Galeosoma crinitum

Scientific classification
- Kingdom: Animalia
- Phylum: Arthropoda
- Subphylum: Chelicerata
- Class: Arachnida
- Order: Araneae
- Infraorder: Mygalomorphae
- Family: Idiopidae
- Genus: Galeosoma
- Species: G. crinitum
- Binomial name: Galeosoma crinitum Hewitt, 1919

= Galeosoma crinitum =

- Authority: Hewitt, 1919

Species of spider

Galeosoma crinitum is a species of spider in the family Idiopidae. It is endemic to South Africa.

==Distribution==
Galeosoma crinitum is recorded only from Potchefstroom in the North West Province.

==Habitat and ecology==
The species constructs silk-lined burrows in soil with the entrance closed by a wafer-type trapdoor. It inhabits the Grassland biome at an altitude of 1,349 m above sea level.

==Description==

Galeosoma crinitum is known only from females. The upper surface of the shield is broadly oval and strongly curved from side to side, but less so from front to back.
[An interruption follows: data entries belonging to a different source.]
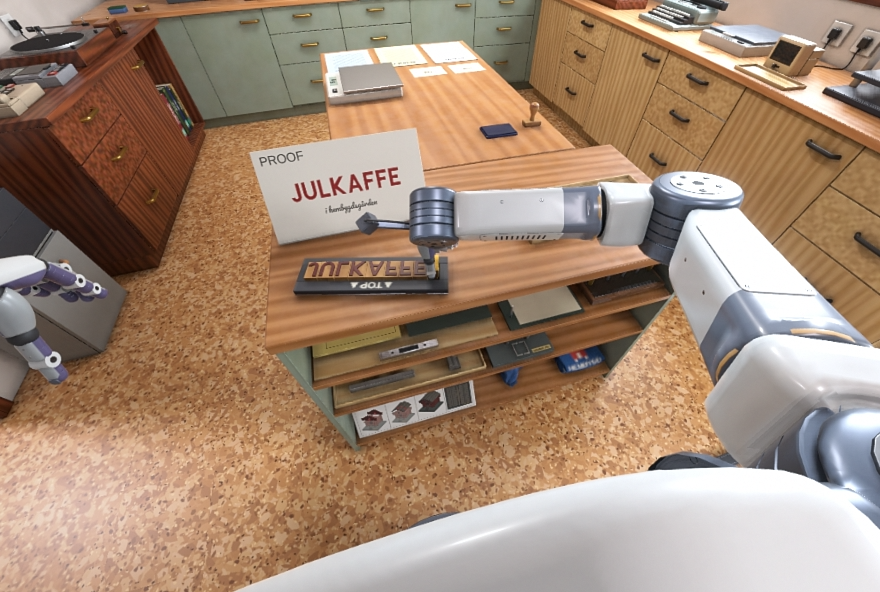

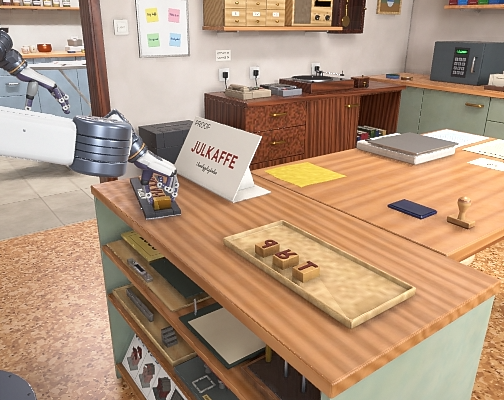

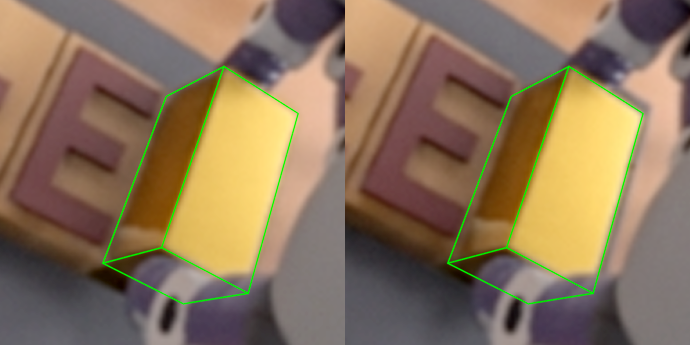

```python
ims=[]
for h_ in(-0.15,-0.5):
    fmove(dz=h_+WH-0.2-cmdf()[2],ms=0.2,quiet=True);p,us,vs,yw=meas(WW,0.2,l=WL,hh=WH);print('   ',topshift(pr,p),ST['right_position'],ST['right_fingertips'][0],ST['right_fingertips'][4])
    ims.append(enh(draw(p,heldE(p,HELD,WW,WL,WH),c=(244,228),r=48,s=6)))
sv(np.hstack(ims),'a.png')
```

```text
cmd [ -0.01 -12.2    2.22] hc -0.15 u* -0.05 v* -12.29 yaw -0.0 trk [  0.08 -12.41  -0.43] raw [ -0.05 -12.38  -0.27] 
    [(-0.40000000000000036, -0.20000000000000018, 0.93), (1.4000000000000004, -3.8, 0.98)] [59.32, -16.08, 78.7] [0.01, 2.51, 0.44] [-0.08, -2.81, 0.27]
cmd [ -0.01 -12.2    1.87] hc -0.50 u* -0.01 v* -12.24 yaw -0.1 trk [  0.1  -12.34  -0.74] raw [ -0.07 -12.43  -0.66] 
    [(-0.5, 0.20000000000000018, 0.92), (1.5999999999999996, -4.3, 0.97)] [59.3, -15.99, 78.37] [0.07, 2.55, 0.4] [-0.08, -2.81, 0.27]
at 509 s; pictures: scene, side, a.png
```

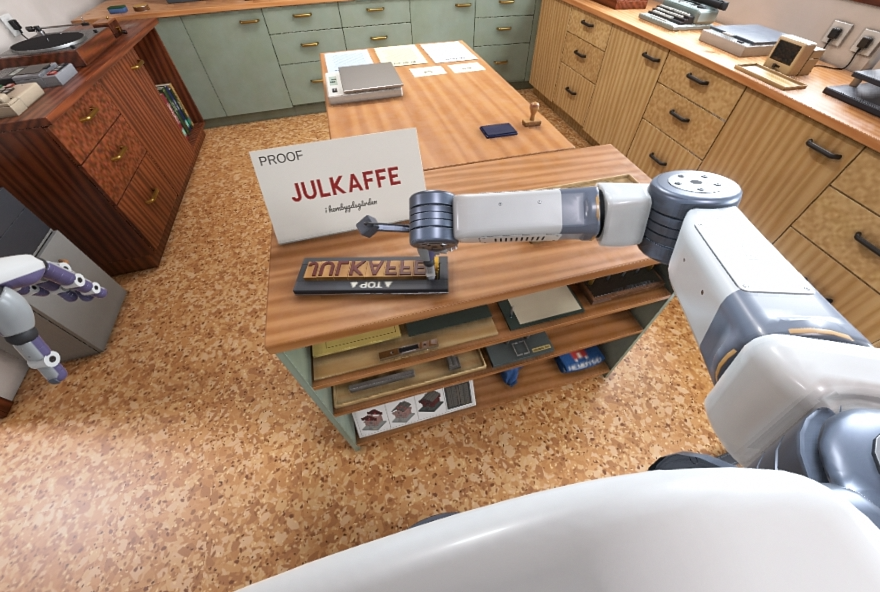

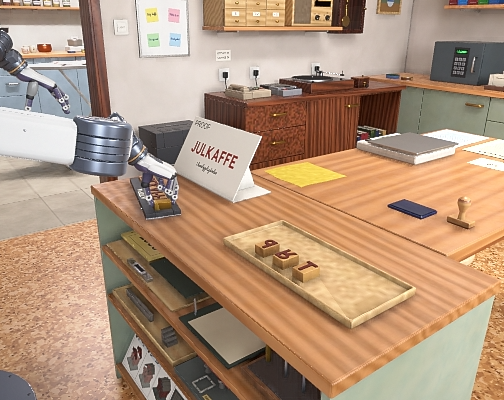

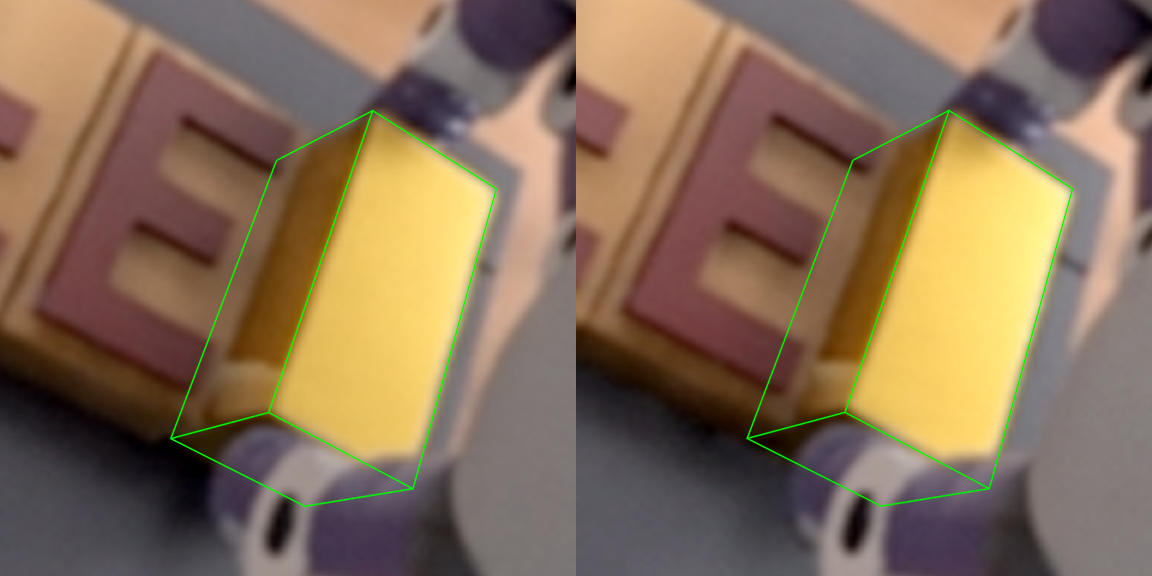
The marginal surface is deepest in front and most reduced laterally, with a marginal ridge in the posterior half of the shield. The secondary marginal surface is not continued anteriorly. The shield bears long hairs rather sparsely distributed on the upper surface.

==Conservation==
Galeosoma crinitum is listed as Data Deficient due to taxonomic reasons, as too little is known about the distribution and threats to this taxon for an assessment to be made. The placement of the male is also problematic.

==Taxonomy==
The species was originally described by John Hewitt in 1919 as a variety of G. robertsi from Venterskroon, but was later elevated to species level in 1935. The species has not been revised.